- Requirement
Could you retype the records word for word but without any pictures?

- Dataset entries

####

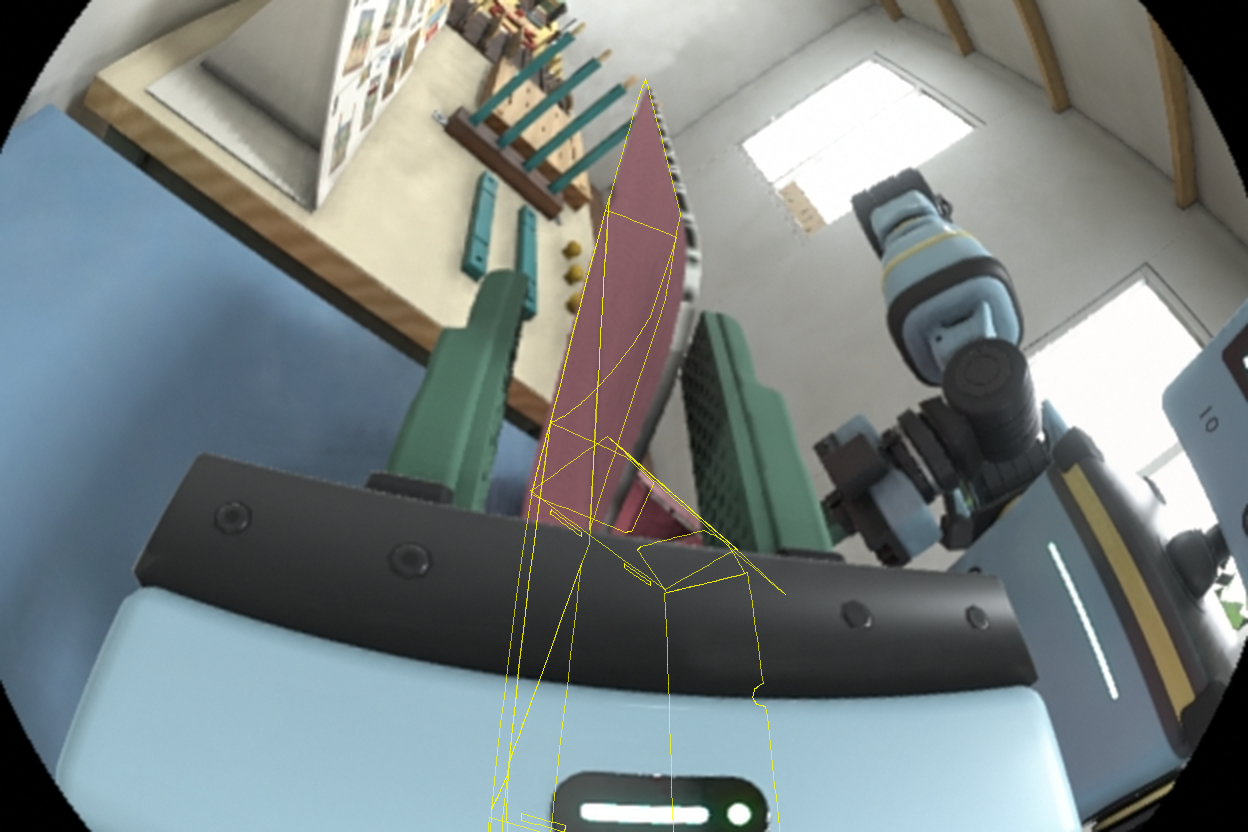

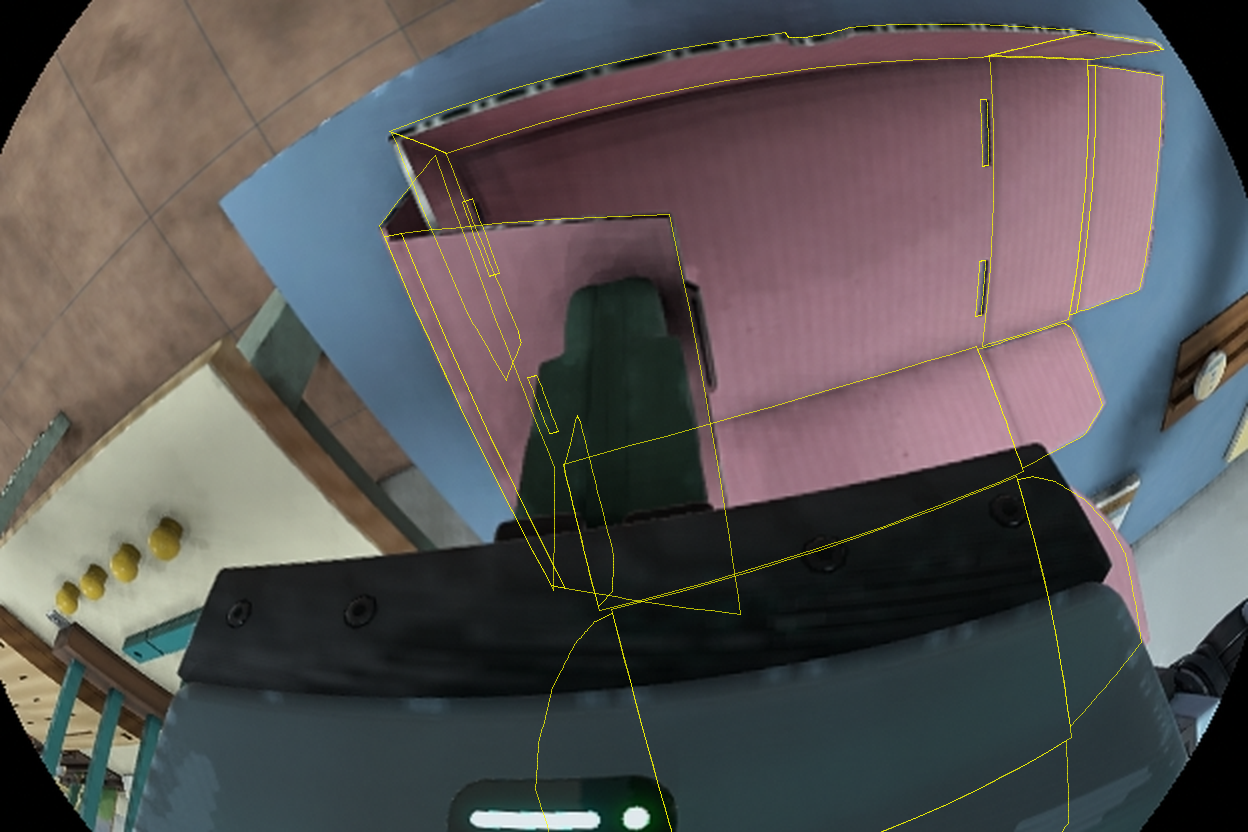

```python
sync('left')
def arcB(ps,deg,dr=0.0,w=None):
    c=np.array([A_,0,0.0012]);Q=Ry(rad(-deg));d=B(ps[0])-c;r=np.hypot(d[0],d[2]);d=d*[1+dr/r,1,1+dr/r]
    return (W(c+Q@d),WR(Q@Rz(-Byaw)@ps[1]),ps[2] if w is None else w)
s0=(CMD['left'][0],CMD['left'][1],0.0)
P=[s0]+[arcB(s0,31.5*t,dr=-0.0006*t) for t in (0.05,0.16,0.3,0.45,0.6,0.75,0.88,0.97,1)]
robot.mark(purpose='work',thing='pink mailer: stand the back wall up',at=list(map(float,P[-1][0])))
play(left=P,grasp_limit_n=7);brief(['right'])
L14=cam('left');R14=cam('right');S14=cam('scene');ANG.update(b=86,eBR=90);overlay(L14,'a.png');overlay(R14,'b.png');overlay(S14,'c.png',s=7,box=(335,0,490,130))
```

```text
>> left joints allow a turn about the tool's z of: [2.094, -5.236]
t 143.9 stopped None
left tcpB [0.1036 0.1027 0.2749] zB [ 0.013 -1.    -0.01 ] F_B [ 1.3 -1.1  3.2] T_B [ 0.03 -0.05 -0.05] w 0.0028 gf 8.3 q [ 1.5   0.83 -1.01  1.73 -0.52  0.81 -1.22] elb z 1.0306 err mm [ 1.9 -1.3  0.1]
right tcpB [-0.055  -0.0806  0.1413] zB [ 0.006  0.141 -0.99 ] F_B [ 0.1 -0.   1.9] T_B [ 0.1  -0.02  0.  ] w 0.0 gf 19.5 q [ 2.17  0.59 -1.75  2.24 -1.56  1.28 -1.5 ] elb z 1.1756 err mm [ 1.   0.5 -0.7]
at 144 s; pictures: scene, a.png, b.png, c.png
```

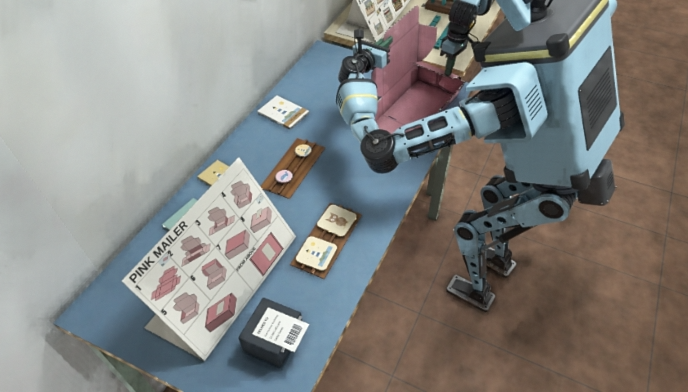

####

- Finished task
```python
sync('left')
def arcB(ps,deg,dr=0.0,w=None):
    c=np.array([A_,0,0.0012]);Q=Ry(rad(-deg));d=B(ps[0])-c;r=np.hypot(d[0],d[2]);d=d*[1+dr/r,1,1+dr/r]
    return (W(c+Q@d),WR(Q@Rz(-Byaw)@ps[1]),ps[2] if w is None else w)
s0=(CMD['left'][0],CMD['left'][1],0.0)
P=[s0]+[arcB(s0,31.5*t,dr=-0.0006*t) for t in (0.05,0.16,0.3,0.45,0.6,0.75,0.88,0.97,1)]
robot.mark(purpose='work',thing='pink mailer: stand the back wall up',at=list(map(float,P[-1][0])))
play(left=P,grasp_limit_n=7);brief(['right'])
L14=cam('left');R14=cam('right');S14=cam('scene');ANG.update(b=86,eBR=90);overlay(L14,'a.png');overlay(R14,'b.png');overlay(S14,'c.png',s=7,box=(335,0,490,130))
```

```text
>> left joints allow a turn about the tool's z of: [2.094, -5.236]
t 143.9 stopped None
left tcpB [0.1036 0.1027 0.2749] zB [ 0.013 -1.    -0.01 ] F_B [ 1.3 -1.1  3.2] T_B [ 0.03 -0.05 -0.05] w 0.0028 gf 8.3 q [ 1.5   0.83 -1.01  1.73 -0.52  0.81 -1.22] elb z 1.0306 err mm [ 1.9 -1.3  0.1]
right tcpB [-0.055  -0.0806  0.1413] zB [ 0.006  0.141 -0.99 ] F_B [ 0.1 -0.   1.9] T_B [ 0.1  -0.02  0.  ] w 0.0 gf 19.5 q [ 2.17  0.59 -1.75  2.24 -1.56  1.28 -1.5 ] elb z 1.1756 err mm [ 1.   0.5 -0.7]
at 144 s; pictures: scene, a.png, b.png, c.png
```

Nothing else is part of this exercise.